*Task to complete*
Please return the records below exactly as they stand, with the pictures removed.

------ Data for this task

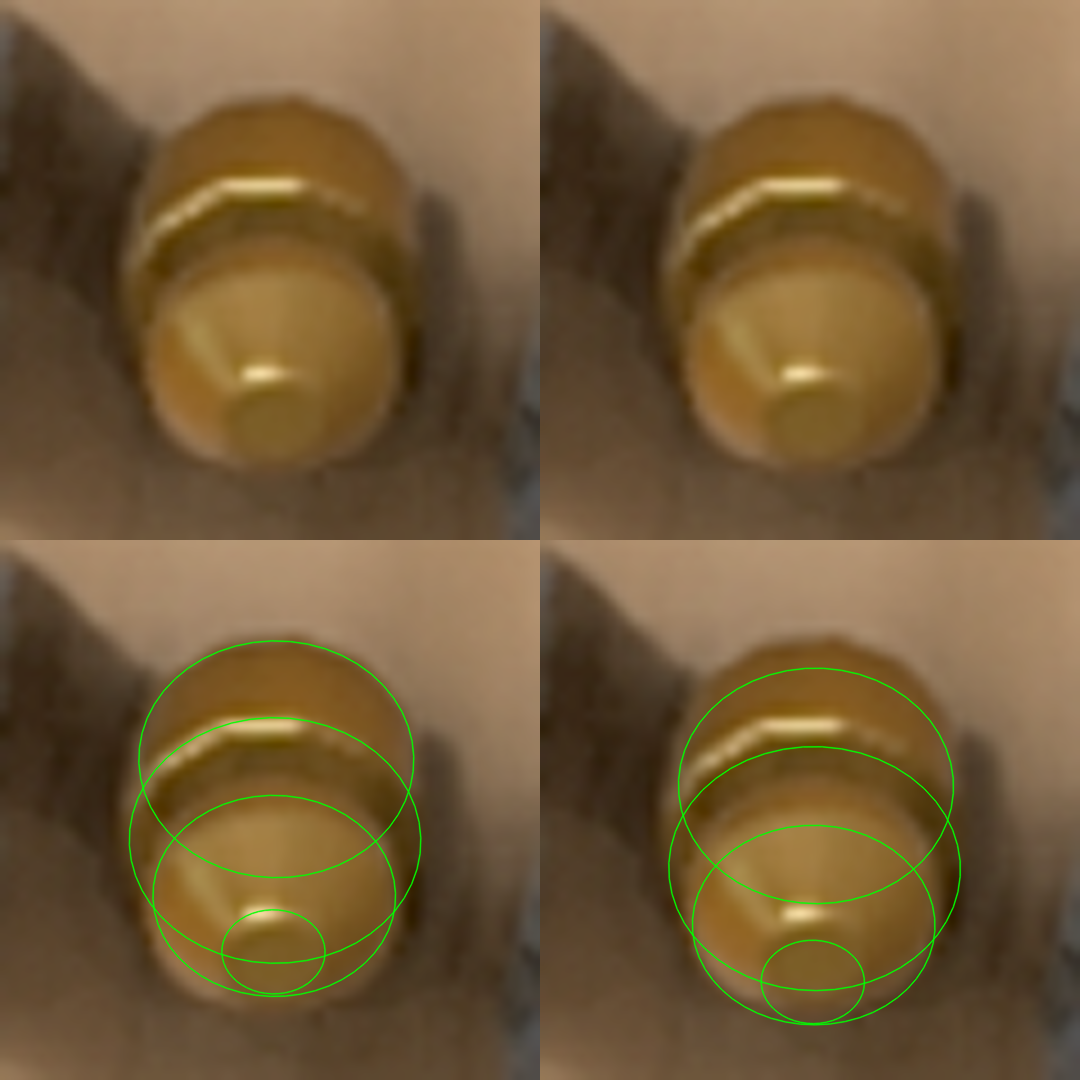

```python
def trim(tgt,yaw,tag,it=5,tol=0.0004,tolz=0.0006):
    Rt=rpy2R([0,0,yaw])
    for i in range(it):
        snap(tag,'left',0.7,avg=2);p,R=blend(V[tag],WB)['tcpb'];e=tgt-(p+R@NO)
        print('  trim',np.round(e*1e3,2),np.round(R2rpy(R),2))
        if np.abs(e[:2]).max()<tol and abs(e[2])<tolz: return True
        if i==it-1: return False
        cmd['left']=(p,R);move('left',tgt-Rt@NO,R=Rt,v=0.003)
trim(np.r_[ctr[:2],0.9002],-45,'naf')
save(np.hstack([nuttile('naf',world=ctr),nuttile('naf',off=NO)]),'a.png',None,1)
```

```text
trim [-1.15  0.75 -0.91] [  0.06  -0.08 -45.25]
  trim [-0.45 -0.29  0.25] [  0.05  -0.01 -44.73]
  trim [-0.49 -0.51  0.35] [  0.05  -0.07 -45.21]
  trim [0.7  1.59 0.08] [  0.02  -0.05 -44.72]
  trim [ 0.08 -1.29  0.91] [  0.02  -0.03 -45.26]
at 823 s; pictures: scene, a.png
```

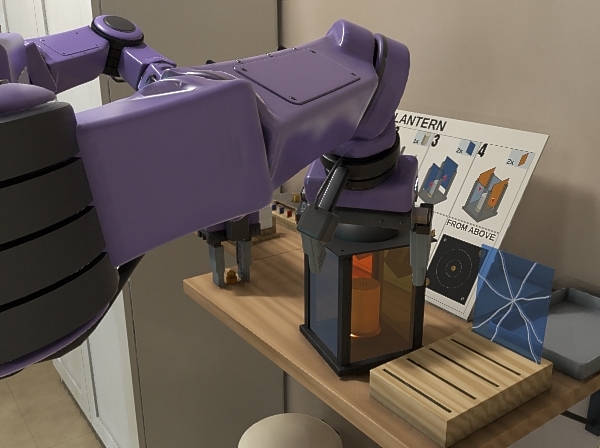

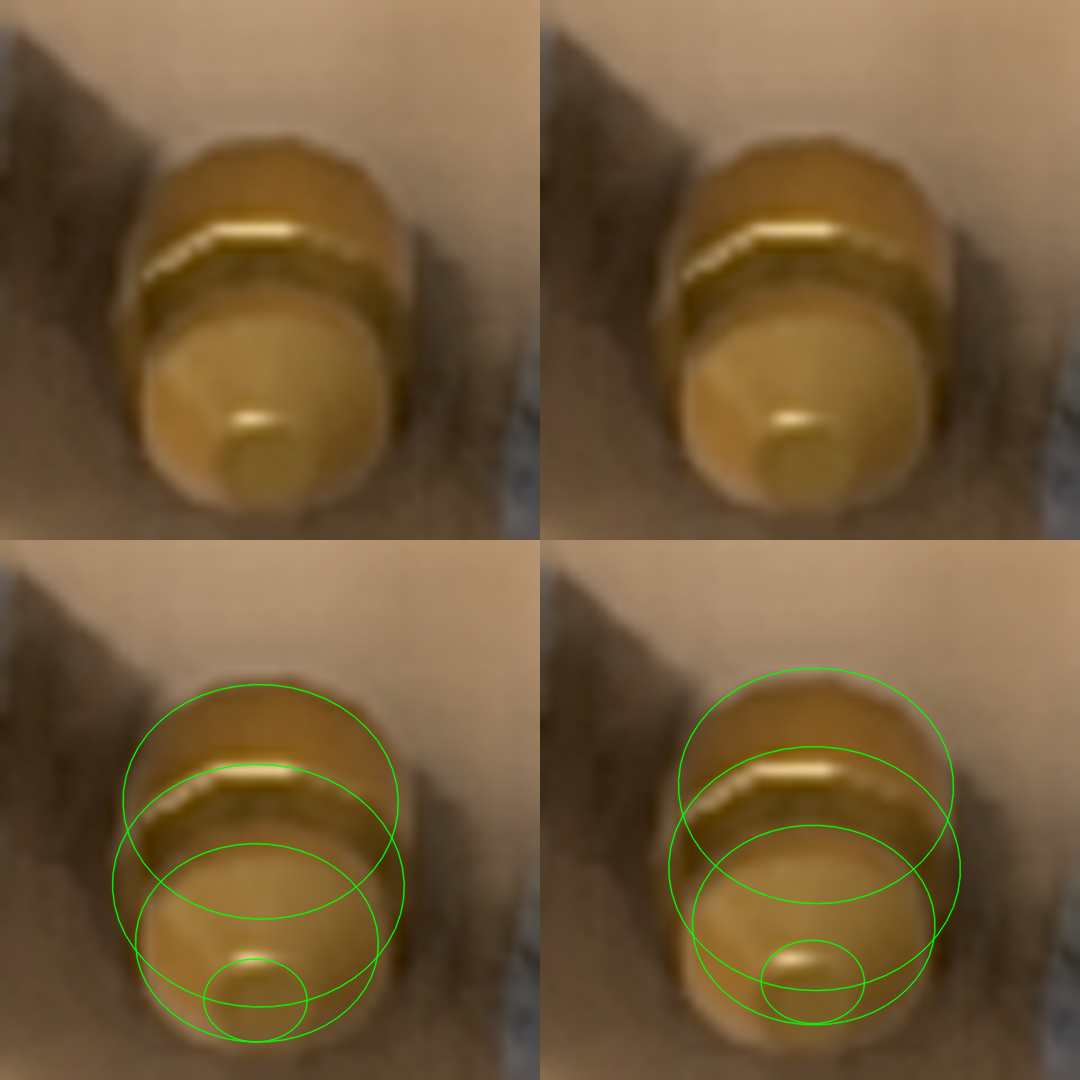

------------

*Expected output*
```python
def trim(tgt,yaw,tag,it=5,tol=0.0004,tolz=0.0006):
    Rt=rpy2R([0,0,yaw])
    for i in range(it):
        snap(tag,'left',0.7,avg=2);p,R=blend(V[tag],WB)['tcpb'];e=tgt-(p+R@NO)
        print('  trim',np.round(e*1e3,2),np.round(R2rpy(R),2))
        if np.abs(e[:2]).max()<tol and abs(e[2])<tolz: return True
        if i==it-1: return False
        cmd['left']=(p,R);move('left',tgt-Rt@NO,R=Rt,v=0.003)
trim(np.r_[ctr[:2],0.9002],-45,'naf')
save(np.hstack([nuttile('naf',world=ctr),nuttile('naf',off=NO)]),'a.png',None,1)
```

```text
trim [-1.15  0.75 -0.91] [  0.06  -0.08 -45.25]
  trim [-0.45 -0.29  0.25] [  0.05  -0.01 -44.73]
  trim [-0.49 -0.51  0.35] [  0.05  -0.07 -45.21]
  trim [0.7  1.59 0.08] [  0.02  -0.05 -44.72]
  trim [ 0.08 -1.29  0.91] [  0.02  -0.03 -45.26]
at 823 s; pictures: scene, a.png
```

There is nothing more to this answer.